Crowdsourcing, flash-mobs, user-generated content, concours, earned-media, slacktivism, e-mobilisation, web-volontaires, intranet ou extranet bénévoles, cyber-sympathisants ou digital-activistes, tous ces mots relèvent en fait de la même préoccupation : comment fédérer et gérer les opportunités et possibilités offertes par Internet et les mobiles en matière de « bonne volonté » et de mobilisation ?

Oncle Sam

Entre levier stratégique, fausses bonnes idées et vraies « balles dans le pied », au travers d’exemples emblématiques et d’échanges d’expériences entre les participants, les discussions de cette 5ème édition des webreakfasts LIMITE tenteront de répondre à la problématique suivante :

Quelles stratégies et quels outils pour gérer des bénévoles, mobiliser des volontaires, impliquer des sympathisants sur Internet, en gardant la main, mais en sachant aussi lâcher prise ? 

Intervention de LIMITE au séminaire AFF de la collecte de fonds

LIMITE n’est pas une agence de fundraising, mais une agence de communication responsable, qui conçoit des campagnes qui génèrent des interactions, des contacts, des prospects et des donateurs. C’est à ce titre que l’agence intervient chaque année dans l’incontournable séminaire de l’Association Française des Fundraisers (AFF), le plus souvent sur des problématiques qui touchent à Internet. En effet, à travers ce média (ou canal ou espace), les frontières entre communication et marketing volent en éclats.

Séminaire AFF 2011

L’année dernière, nous avions partagé en séance plénière, aux côtés d’Hélène Bongrain de la Fondation Abbé Pierre (maintenant Institut Curie) et d’Anne-Marie Schmidt de Greenpeace, nos « cas clients » et bonnes pratiques dans le domaine de la « e-collecte ». Cette année, l’AFF nous a donné l’occasion d’animer 2 ateliers privés, ce dont nous la remercions au passage, et nous a demandé de nous concentrer sur des aspects plus méthodologiques pour démontrer, non pas « pourquoi faut-il placer Internet au cœur de sa stratégie Internet ? » mais « comment ? », et c’est l’exercice auquel nous nous sommes livrés devant une trentaine de participants à 2 reprises durant le séminaire.

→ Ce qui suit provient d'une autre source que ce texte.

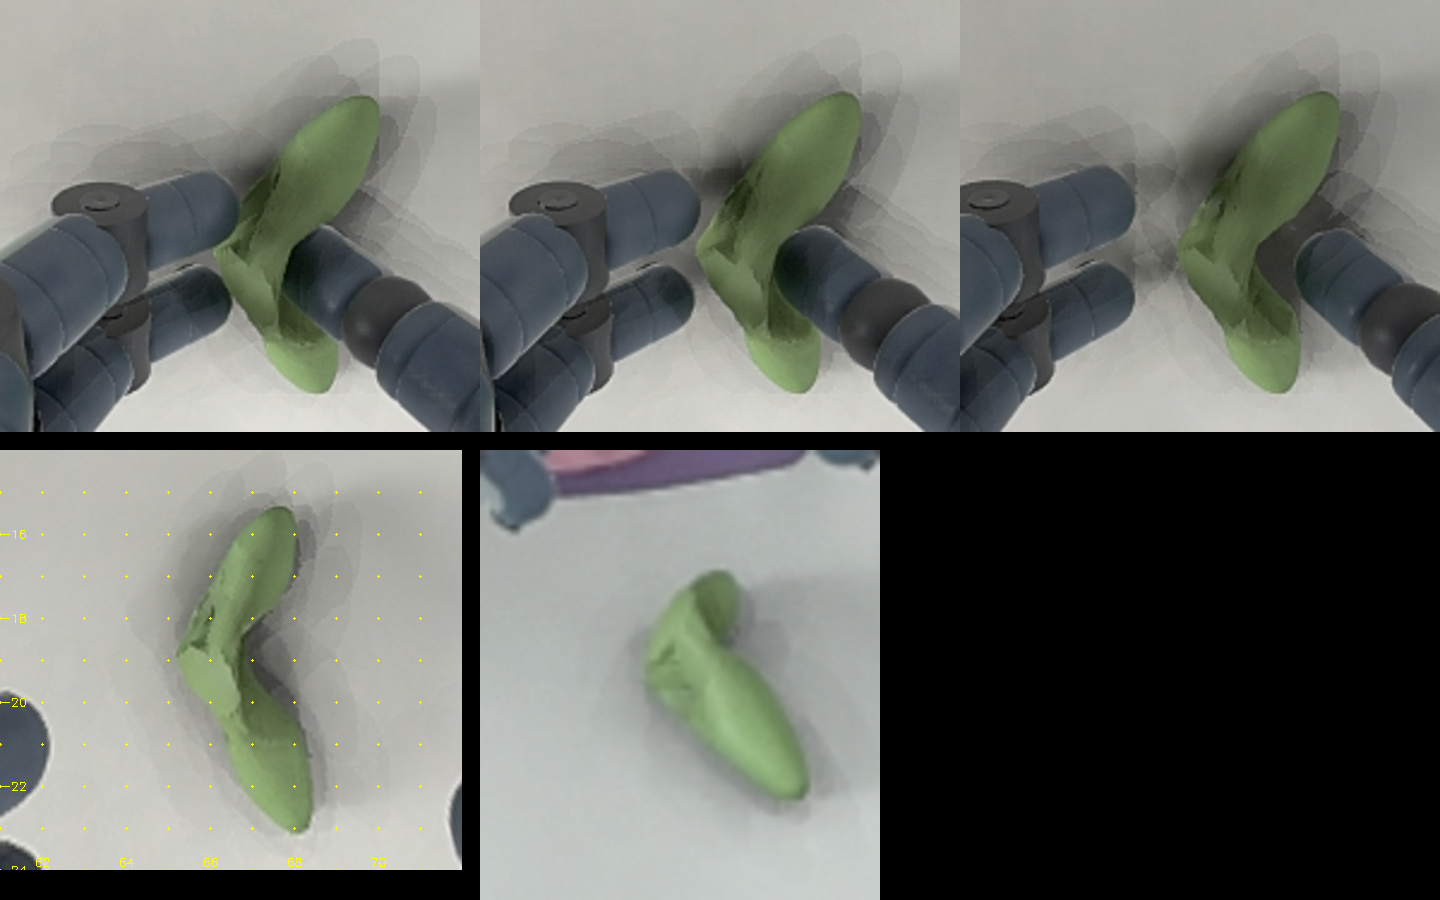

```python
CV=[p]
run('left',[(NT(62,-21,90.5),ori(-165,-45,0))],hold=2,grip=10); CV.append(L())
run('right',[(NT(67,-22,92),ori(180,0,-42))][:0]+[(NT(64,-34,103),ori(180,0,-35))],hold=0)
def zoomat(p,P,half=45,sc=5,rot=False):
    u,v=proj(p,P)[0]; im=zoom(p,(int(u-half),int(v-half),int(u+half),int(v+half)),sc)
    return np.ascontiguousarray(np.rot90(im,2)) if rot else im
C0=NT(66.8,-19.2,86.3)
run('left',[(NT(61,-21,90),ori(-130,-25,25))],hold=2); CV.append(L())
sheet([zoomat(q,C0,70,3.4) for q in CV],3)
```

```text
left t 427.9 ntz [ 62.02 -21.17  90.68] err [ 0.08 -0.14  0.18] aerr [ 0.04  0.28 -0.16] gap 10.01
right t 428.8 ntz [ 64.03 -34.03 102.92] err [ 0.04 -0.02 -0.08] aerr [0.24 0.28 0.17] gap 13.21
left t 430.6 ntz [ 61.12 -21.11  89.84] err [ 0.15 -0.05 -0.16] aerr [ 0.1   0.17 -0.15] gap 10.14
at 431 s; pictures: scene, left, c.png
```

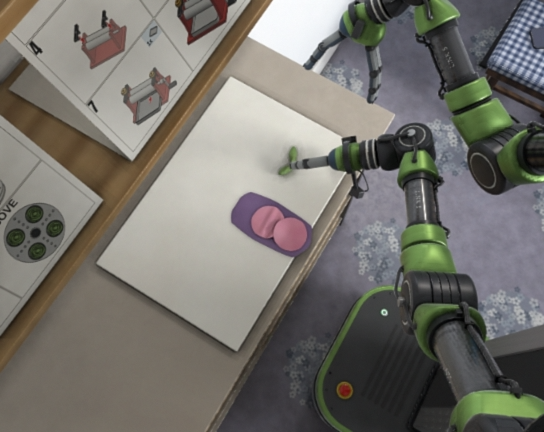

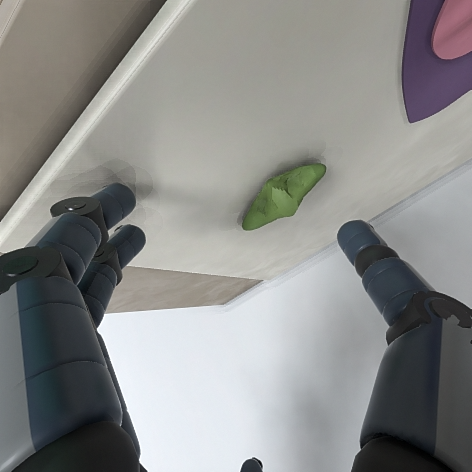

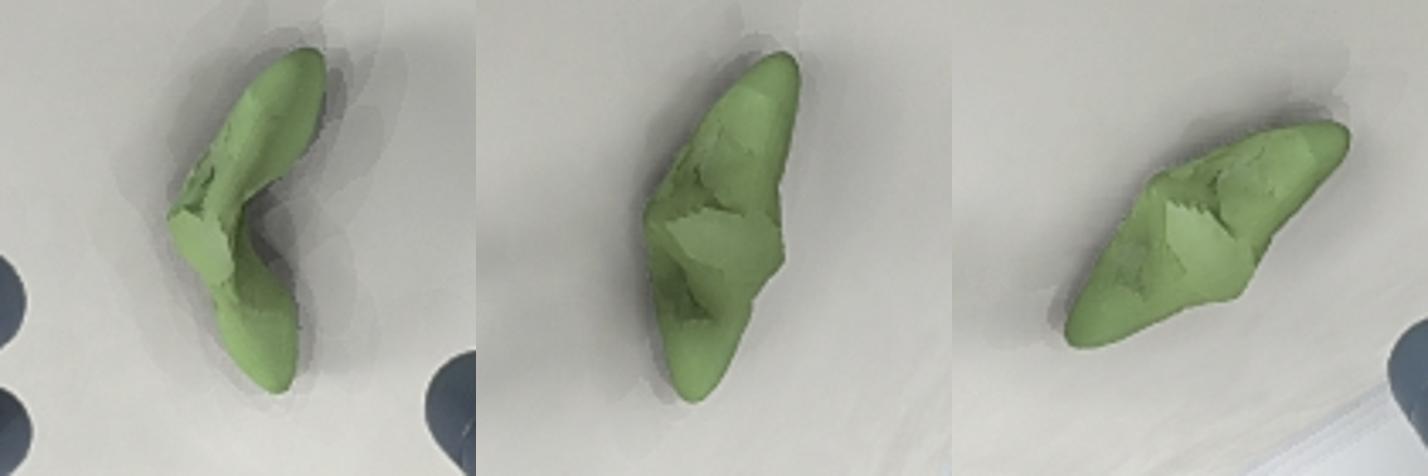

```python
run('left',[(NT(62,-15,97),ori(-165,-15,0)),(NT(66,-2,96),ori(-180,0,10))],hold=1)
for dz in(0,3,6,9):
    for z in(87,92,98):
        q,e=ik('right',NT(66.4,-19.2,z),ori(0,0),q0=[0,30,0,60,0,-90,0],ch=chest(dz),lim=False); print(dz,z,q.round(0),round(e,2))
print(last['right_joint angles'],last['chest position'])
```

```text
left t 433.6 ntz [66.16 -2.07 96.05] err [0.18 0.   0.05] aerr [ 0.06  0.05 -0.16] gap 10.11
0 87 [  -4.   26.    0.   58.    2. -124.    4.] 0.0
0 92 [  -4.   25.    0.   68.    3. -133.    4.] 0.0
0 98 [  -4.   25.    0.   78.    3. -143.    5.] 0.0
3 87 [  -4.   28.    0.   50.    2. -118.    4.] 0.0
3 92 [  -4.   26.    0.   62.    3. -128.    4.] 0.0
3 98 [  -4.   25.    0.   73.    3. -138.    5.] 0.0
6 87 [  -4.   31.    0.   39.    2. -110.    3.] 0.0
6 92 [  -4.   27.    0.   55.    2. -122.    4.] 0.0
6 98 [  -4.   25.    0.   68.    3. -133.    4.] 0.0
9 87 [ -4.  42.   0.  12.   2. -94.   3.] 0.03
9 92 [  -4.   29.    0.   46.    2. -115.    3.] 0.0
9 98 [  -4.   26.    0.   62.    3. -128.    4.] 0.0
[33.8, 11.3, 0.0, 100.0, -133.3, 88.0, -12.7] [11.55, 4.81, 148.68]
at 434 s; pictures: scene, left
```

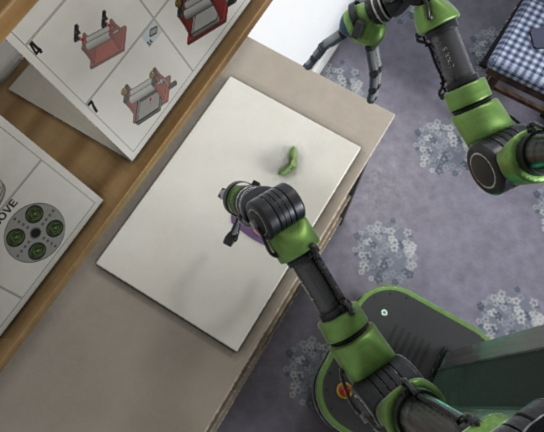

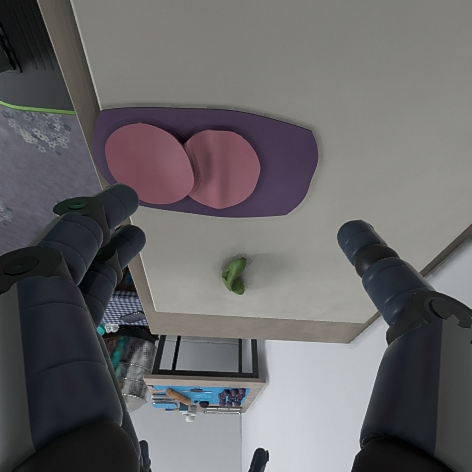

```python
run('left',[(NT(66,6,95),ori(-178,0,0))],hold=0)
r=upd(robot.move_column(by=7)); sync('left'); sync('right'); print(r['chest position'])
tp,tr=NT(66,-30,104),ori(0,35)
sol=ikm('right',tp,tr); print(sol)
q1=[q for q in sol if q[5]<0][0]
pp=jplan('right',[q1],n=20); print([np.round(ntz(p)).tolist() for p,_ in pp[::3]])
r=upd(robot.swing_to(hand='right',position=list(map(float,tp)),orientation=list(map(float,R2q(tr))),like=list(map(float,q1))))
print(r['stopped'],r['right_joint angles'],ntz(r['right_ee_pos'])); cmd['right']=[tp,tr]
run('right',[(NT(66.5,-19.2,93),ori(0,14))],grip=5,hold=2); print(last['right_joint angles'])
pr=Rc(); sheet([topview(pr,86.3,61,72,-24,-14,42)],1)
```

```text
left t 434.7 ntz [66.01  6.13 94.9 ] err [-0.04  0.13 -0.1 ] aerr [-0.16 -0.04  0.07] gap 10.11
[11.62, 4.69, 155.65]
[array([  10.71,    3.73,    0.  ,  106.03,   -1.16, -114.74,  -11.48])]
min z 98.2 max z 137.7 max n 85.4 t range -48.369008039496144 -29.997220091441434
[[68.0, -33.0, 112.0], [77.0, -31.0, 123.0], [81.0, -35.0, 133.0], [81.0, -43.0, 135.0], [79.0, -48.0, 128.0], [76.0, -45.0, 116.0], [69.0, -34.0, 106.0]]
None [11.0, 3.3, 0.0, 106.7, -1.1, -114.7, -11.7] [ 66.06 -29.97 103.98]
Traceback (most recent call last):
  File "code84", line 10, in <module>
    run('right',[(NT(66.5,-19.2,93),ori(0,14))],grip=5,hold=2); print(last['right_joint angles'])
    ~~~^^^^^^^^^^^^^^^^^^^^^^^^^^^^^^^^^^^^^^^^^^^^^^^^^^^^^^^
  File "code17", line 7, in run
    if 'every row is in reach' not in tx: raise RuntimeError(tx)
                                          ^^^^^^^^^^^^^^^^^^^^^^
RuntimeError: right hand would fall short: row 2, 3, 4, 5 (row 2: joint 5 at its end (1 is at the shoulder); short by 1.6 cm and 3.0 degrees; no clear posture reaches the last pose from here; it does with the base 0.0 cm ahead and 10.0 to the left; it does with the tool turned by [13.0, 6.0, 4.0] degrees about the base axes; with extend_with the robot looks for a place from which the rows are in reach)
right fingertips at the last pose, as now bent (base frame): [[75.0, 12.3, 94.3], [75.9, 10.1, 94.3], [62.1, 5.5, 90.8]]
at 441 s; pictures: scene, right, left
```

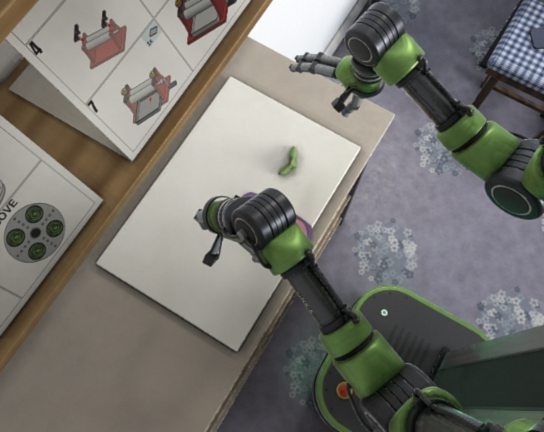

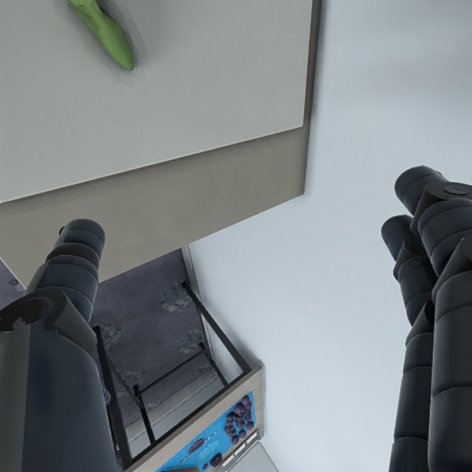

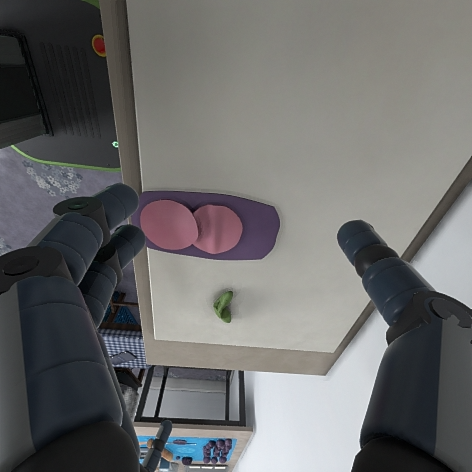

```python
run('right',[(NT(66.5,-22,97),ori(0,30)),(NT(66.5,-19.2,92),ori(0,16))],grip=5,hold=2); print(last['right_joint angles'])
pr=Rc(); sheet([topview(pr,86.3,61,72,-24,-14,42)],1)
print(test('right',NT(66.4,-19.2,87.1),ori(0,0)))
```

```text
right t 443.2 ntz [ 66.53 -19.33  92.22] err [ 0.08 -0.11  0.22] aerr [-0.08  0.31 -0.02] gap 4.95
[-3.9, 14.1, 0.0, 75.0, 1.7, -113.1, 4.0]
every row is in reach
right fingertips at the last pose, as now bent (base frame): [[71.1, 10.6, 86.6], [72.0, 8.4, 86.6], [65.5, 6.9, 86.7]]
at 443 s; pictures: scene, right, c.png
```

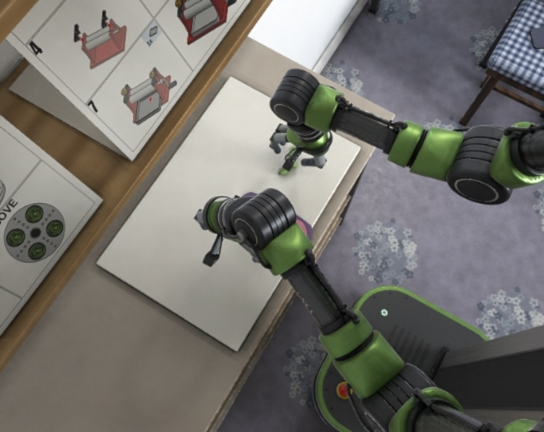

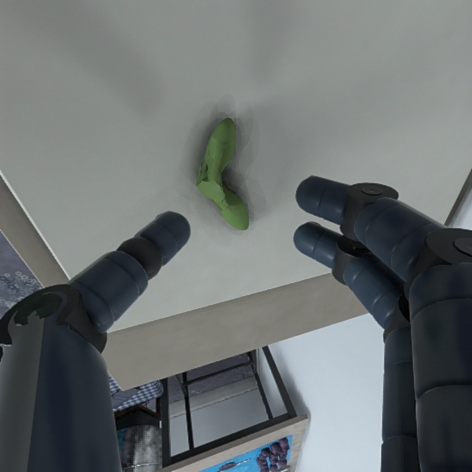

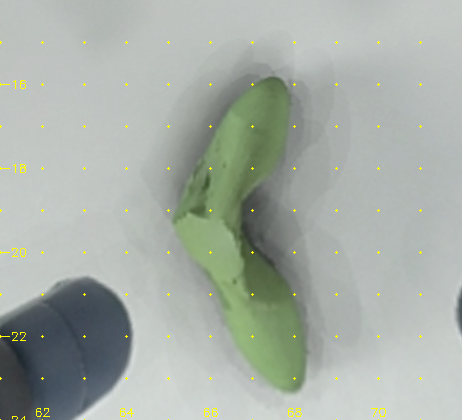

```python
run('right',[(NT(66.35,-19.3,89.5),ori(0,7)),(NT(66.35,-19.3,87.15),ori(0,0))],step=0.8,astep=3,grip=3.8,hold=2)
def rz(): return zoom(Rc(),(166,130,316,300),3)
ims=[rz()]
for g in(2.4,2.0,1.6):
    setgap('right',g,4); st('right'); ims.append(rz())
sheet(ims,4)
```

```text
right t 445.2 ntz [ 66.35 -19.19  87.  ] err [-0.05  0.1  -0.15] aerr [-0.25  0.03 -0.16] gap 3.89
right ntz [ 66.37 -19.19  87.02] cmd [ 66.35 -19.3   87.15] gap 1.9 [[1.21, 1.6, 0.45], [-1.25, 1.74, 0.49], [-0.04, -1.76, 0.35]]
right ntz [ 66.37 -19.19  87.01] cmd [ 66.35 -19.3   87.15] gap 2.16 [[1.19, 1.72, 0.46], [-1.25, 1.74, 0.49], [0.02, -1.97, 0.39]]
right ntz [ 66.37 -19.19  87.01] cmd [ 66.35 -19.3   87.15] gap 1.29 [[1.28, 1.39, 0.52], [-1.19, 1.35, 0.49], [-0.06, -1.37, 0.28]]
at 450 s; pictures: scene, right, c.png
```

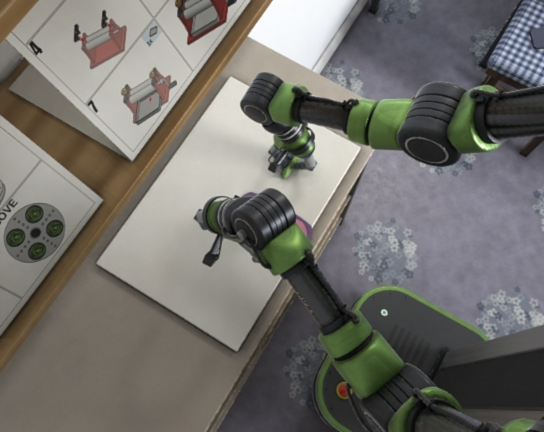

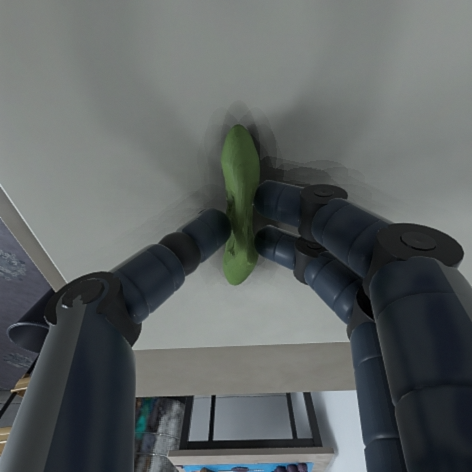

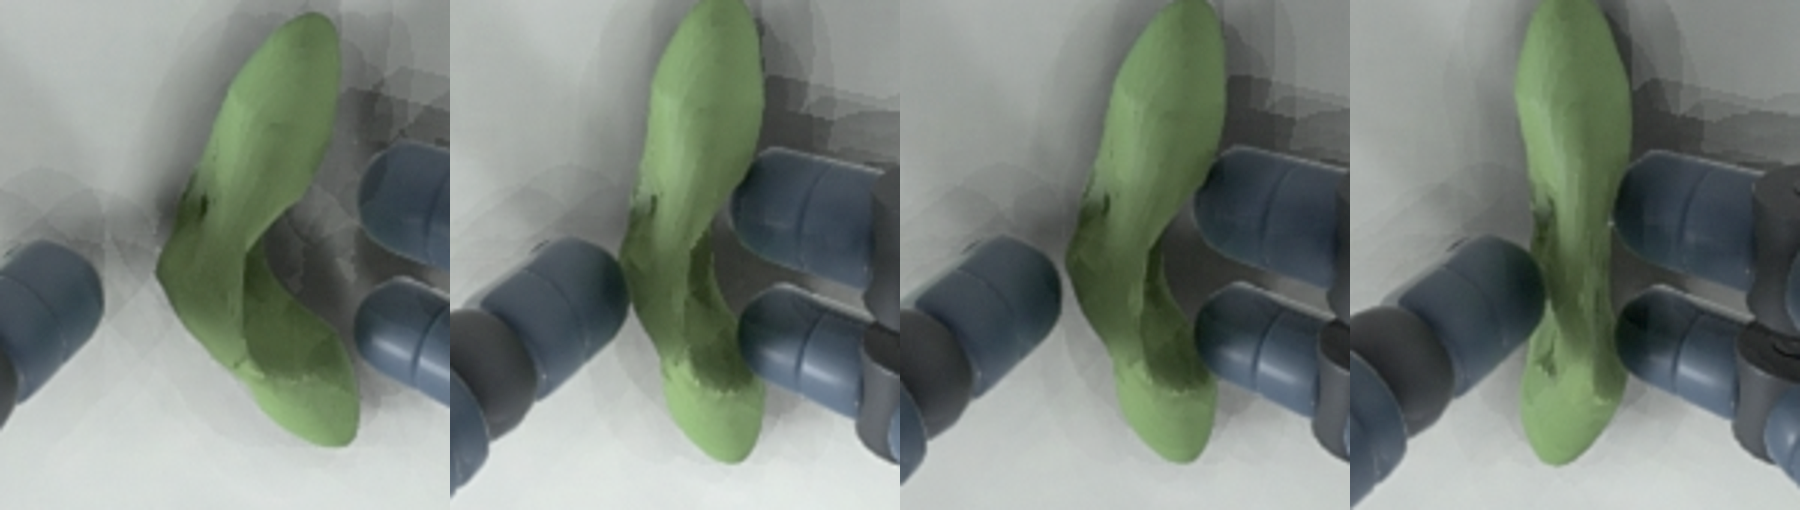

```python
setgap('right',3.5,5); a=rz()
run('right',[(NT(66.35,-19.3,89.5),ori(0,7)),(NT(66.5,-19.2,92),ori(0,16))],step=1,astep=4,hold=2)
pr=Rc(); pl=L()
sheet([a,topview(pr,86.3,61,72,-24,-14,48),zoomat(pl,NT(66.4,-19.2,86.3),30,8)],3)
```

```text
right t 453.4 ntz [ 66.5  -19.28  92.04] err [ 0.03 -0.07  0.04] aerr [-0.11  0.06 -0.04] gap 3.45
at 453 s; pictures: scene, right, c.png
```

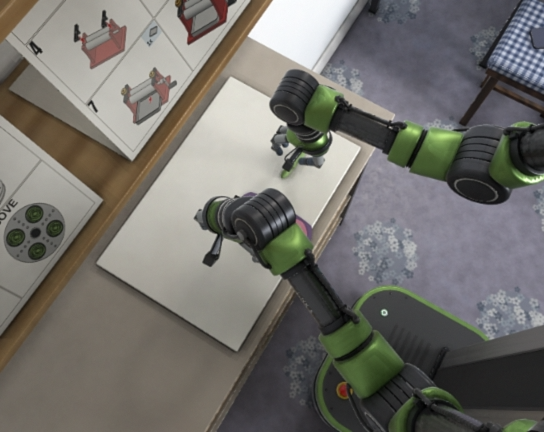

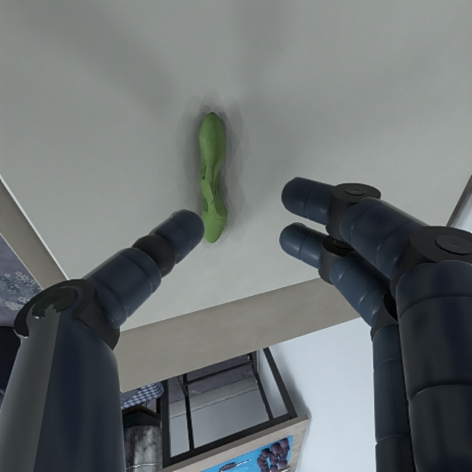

Du fait de notre double positionnement d’agence conseil en communication et d’expert en stratégie digitale, le « comment » pour LIMITE consiste à s’appuyer impérativement sur les piliers suivants, pour bénéficier de l’effet de levier intrinsèque d’Internet et gagner des parts de voix pendant qu’elles sont encore bon marché :

  • une stratégie digitale doit être une déclinaison connectée et intégrée à la stratégie générale de l’organisation, à la fois aux plans stratégique, communication et marketing : si cela paraît être une évidence, LIMITE a les compétences, les outils et les méthodes pour le rendre concret et opérationnel (comité Internet, KPI…)
  • une stratégie digitale embrasse le web et le mobile bien entendu, mais aussi le système d’information, le e-CRM (le 360° numérique) et surtout les synergies fortes qu’Internet possède avec les actions marketing/communication « offline » et le terrain
  • une stratégie digitale se doit d’être découpée en 3 tiers en termes d’efforts humains et budgétaires :
    • 1/3 pour les présences web (hébergement, exploitation, maintenance technique, fonctionnelle et graphique des sites de l’organisation et de ses espaces sur les réseaux sociaux)
    • 1/3 pour les contenus et l’animation éditoriale (création, mises à jour, modération, newsletter, sollicitations prospects, emailings de fidélisation…) en lien avec l’actualité de l’organisation (communication pub, RP) et les actions marketing (MD, téléphone…)
    • 1/3 pour la gestion des différents éléments liés au trafic : référencement naturel, référencement payant (achat de mots clés, campagnes Facebook, affiliation, emailing)
  • une stratégie digitale présente des règles du jeu et des contraintes spécifiques :
    • il ne faut pas hésiter à échouer le plus vite possible. Qu’est-ce que cela implique ? se lancer, tester, ajuster ; être ainsi en béta permanente. Eviter donc de dépenser tout son budget dans le lancement et prévoir des réserves, non seulement pour l’animation, mais aussi pour les évolutions et optimisations…
    • ne pas minimiser les spécificités de l’exécution (technique, fonctionnelle, graphique, éditoriale, virale), ou encore l’adéquation entre les ressources allouées et les objectifs poursuivis. L’exécution est tout aussi importante que le fond (posture, message, tactique de diffusion).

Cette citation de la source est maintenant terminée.